As I get from here, link
tags can be used in the body as long as they contain Microdata. I understand how this may come handy for specifying all sorts of properties, e.g. from Schema.org: author
, datePublished
etc.
But, by default, the link
element is invisible and unclickable for the end user (as an aside - even though it's an empty tag, it can be made visible via a display:block
and a ::before
/::after
pseudo element with content set to one of the attributes; it can also be made clickable via JavaScript pointing to the URL value with simply this.href
. But these are optional at most and I'm not sure if a crawler would understand that they are indeed available to the end user).

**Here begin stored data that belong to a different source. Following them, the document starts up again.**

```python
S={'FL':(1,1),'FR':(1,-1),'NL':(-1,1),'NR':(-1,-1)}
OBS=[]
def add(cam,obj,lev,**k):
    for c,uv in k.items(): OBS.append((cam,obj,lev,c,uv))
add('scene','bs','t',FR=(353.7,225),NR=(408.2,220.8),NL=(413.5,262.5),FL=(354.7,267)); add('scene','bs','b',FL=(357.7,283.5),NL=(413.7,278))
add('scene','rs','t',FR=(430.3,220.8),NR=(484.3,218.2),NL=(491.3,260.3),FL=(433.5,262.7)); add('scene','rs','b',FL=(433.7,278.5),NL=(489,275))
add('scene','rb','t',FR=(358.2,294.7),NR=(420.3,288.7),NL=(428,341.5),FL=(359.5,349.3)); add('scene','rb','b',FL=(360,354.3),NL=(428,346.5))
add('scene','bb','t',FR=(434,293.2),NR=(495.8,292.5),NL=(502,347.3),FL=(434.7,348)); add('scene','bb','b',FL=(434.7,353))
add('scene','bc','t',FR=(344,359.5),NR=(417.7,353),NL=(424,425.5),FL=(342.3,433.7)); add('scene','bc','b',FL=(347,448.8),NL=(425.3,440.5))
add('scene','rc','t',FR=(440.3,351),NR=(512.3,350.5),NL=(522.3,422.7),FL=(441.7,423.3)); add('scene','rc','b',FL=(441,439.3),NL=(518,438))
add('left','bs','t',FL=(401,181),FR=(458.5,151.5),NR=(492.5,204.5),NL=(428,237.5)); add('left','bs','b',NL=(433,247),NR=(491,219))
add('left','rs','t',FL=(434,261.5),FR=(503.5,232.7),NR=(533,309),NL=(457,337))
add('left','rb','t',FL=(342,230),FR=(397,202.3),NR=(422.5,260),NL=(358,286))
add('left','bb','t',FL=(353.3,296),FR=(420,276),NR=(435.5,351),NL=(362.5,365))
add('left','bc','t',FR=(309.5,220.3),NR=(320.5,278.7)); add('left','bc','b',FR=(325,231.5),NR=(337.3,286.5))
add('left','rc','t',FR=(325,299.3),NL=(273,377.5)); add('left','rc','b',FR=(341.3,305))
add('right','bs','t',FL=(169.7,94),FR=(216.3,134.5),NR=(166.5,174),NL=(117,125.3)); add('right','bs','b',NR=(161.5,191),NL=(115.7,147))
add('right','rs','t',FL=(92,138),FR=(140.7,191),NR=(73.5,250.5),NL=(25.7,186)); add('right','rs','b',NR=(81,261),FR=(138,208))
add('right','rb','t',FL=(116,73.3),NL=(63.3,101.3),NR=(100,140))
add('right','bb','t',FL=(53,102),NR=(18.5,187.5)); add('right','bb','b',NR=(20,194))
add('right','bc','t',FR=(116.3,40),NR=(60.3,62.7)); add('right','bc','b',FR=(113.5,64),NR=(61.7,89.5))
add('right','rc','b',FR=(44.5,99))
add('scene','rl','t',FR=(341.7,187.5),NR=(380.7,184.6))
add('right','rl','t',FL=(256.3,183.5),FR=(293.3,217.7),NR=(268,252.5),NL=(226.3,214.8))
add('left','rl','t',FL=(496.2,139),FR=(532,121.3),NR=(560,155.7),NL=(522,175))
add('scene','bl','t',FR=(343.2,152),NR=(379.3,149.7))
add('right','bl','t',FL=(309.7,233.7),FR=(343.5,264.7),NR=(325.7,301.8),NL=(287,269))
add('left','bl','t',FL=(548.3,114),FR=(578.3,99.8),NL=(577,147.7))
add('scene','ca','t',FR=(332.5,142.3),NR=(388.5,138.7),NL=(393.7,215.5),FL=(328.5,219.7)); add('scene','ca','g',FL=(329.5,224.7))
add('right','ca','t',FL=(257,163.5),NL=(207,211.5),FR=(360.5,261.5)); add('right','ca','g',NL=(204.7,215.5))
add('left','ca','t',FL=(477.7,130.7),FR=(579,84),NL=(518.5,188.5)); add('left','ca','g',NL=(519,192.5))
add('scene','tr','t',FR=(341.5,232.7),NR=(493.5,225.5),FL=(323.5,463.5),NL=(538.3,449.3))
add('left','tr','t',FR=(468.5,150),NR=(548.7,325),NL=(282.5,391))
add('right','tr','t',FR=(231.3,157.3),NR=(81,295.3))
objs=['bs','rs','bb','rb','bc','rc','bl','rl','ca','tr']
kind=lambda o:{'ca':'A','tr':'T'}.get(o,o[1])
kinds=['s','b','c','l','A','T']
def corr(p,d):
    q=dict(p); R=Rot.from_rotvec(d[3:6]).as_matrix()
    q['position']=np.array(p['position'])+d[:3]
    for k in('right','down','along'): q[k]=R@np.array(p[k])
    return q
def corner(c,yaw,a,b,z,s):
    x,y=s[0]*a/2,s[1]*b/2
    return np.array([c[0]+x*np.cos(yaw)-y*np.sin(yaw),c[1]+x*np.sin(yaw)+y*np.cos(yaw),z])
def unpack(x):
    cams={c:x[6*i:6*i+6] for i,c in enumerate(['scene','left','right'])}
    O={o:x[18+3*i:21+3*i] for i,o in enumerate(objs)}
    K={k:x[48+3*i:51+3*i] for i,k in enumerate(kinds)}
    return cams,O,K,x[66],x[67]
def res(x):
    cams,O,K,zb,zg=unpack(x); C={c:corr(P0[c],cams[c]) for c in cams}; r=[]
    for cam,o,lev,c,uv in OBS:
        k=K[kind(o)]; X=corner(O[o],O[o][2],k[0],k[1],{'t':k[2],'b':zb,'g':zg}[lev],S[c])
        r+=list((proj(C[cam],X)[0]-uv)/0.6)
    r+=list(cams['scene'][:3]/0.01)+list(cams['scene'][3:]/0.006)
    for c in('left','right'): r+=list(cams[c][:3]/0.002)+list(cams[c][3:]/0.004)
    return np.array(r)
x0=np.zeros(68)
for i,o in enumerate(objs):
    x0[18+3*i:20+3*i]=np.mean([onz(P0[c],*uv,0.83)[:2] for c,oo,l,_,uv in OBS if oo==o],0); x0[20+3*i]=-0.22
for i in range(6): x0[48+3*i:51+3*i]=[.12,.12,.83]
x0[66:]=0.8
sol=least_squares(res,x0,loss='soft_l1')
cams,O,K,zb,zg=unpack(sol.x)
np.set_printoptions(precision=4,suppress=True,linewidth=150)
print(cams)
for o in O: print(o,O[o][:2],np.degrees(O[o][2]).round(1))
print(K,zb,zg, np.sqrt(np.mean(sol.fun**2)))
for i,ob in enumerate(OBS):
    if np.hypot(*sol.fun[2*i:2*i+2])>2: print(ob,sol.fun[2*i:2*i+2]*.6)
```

So, then, how does the Googlebot handle such an URL?
- Follow and index it just like it does with a regular link?
- Treat it as hidden content and punish the site for it?
- Ignore it?
- Something else?
So you are not allowed to use any link element (e.g., <link href="" rel="" />) in the body, but only those with an itemprop attribute (for Microdata) resp. a property attribute (for RDFa).
webmasters.stackexchange.com/questions/55130/… Google will likely ignore it and not factor it in, repeat this behaviour many times either on the same page or across the site then you most likely would get a punishment of some sort. Nowadays its extremely hard to get punished for cloaking because nowadays they reward so little.